Die Darstellung der Arbeit von Münzprägern und von münztechnischen Gerätschaften auf Münzen und Medaillen ist ein reizvolles Sammelgebiet. In zahlreichen Publikationen wird dargestellt, wie man früher und heute Erz in Hartgeld und Medaillen verwandelte. Aus der Antike und dem Mittelalter sind nur wenige Münzen mit münztechnischen Darstellungen überliefert. Die hier vorgestellte Medaille aus dem Jahr 1591 würdigt den französischen König Henri IV., den man im eigenen Land Henri Le Grand oder Le Bon (Heinrich der Große oder der Gute) nannte und der 1610 dem Mordanschlag eines fanatischen Katholiken zum Opfer fiel. Er wurde in der Abtei von Saint-Denis bei Paris beigesetzt, doch haben radikale Anhänger der Französischen Revolution sein Grab und das anderer Monarchen als Symbole der überwundenen Königsherrschaft aufgebrochen, geschändet und außerhalb der traditionellen Grablege der französischen Könige verscharrt. Der damals sichergestellte Schädel „erlebte“ eine regelrechte Odyssee und konnte Jahr 2011 feierlich mit einer Messe in Saint-Denis neu bestattet werden.

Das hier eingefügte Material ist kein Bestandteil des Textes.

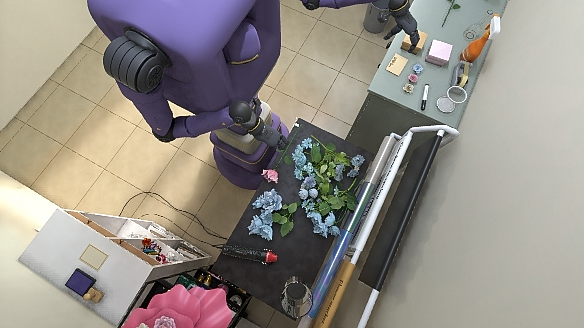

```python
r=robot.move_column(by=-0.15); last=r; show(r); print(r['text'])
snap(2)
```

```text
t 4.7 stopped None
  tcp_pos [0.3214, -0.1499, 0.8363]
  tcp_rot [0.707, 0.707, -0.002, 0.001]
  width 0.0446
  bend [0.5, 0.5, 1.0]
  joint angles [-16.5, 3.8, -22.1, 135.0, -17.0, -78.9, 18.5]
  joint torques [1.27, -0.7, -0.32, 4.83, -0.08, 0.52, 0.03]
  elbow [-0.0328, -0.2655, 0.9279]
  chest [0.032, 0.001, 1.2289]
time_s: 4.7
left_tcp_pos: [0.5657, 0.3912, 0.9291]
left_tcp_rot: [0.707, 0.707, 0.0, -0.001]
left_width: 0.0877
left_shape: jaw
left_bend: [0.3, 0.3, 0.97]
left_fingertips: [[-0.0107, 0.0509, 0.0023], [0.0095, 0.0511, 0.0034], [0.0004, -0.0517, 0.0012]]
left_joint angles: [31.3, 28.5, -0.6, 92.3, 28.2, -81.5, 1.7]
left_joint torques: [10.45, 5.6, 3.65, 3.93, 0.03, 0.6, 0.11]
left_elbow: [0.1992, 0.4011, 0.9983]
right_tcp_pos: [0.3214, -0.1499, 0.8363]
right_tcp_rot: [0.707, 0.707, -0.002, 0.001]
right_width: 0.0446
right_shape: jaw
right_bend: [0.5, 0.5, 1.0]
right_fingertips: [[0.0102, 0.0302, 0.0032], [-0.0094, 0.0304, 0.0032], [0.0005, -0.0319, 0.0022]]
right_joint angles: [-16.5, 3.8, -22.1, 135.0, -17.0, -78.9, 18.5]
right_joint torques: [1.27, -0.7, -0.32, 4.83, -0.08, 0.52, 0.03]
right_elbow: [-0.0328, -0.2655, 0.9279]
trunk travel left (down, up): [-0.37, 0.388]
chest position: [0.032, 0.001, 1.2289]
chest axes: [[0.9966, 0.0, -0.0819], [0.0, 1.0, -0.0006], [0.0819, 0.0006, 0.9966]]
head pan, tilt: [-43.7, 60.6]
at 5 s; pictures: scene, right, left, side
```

Die Medaille, mit der man eine ganze Münzwerkstatt in der Tasche hatte, stammt aus einer Zeit, da Frankreichs am Boden liegendes Münz- und Geldwesen neu geordnet wurde. Unter König Heinrich III., dem Vorgänger von Henri Le Bon, gab es große Anstrengungen, Ordnung und Übersicht in diesen für den Staat sowie Handel und Wandel so wichtigen Bereich zu bringen. Feststehende Münzbuchstaben für die einzelnen Prägeanstalten und die Nutzung neuartiger Maschinen wie der Spindelpresse sind Ausdruck dieser Anstrengungen, die unter Heinrich IV. und seinen Nachfolgern zielstrebig und für andere Länder vorbildlich weitergeführt wurden.

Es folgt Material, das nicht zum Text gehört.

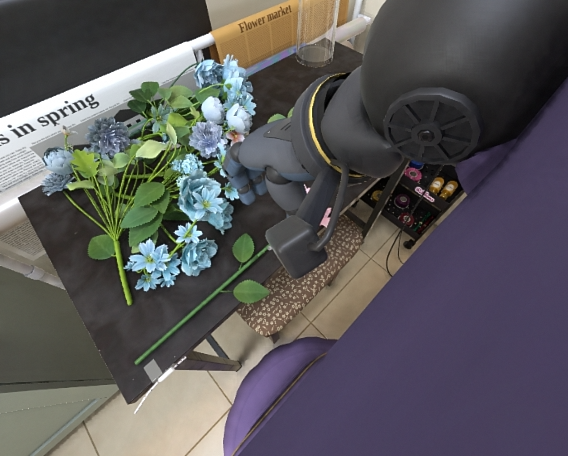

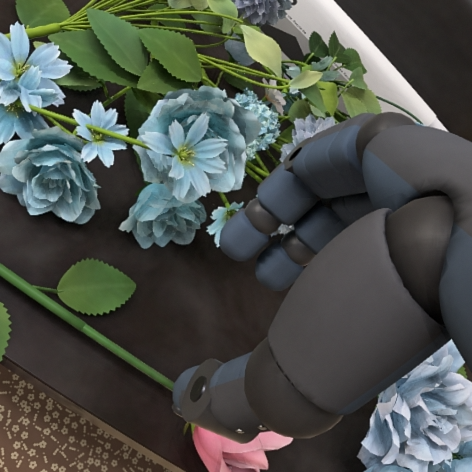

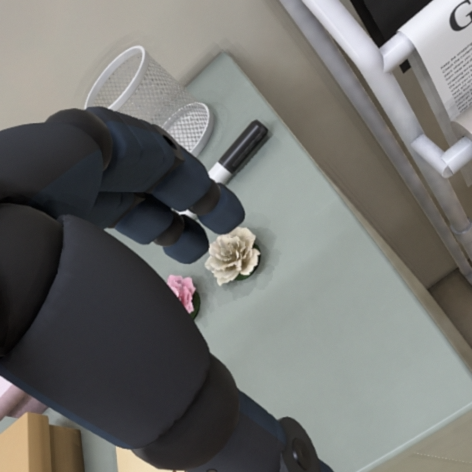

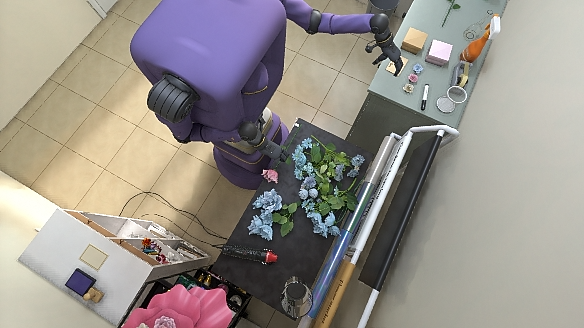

Die Medaille ehrt die Münzbeamten und -arbeiter der Prägeanstalt der nordfranzösischen Stadt Châlons-en-Champagne. Ihre Bürger hatten sich Ende des 16. Jahrhunderts auf die Seite Heinrich IV. gestellt, und hier wurde 1591 die gegen ihn gerichtete Exkommunikationsbulle von Papst Gregor XIV. sowie ein Jahr später die Bulle von Clemens VIII. öffentlich verbrannt. Dass die Bewohner von Châlons-en-Champagne zu Henri Le Bon hielten mag ein Grund gewesen sein, dass ihnen diese ungewöhnliche Medaille gewidmet wurde. Sie kombiniert das Porträt Heinrichs IV. mit einem Blick in eine Geldschmiede seiner Zeit. Zu sehen sind Schmelzofen, Tiegel, mehrere Prägehämmer, Scheren, Zangen und vorn ein Amboss mit einem darauf stehenden Handstempel. Die Umschrift "MONUMENTVM CATHALAVNENSIS FIDEI" lässt sich mit „Zur Erinnerung an die Treue von Chalon“ übersetzen. Die Medaille ist höchstwahrscheinlich eine Nachprägung aus dem 19. Jahrhundert, ein dafür üblicher Hinweis auf dem Rand fehlt jedoch. Die Buchstabenfolge "A A A F F" (Aere Argento Auro Flando Feriundo) unter der Werkstatt bezieht sich auf ein Kollegium von drei Münzmeistern, die in der Römischen Republik die Aufsicht über die Münzmetalle Kupfer, Silber und Gold und ihre Umwandlung in Geld inne hatten.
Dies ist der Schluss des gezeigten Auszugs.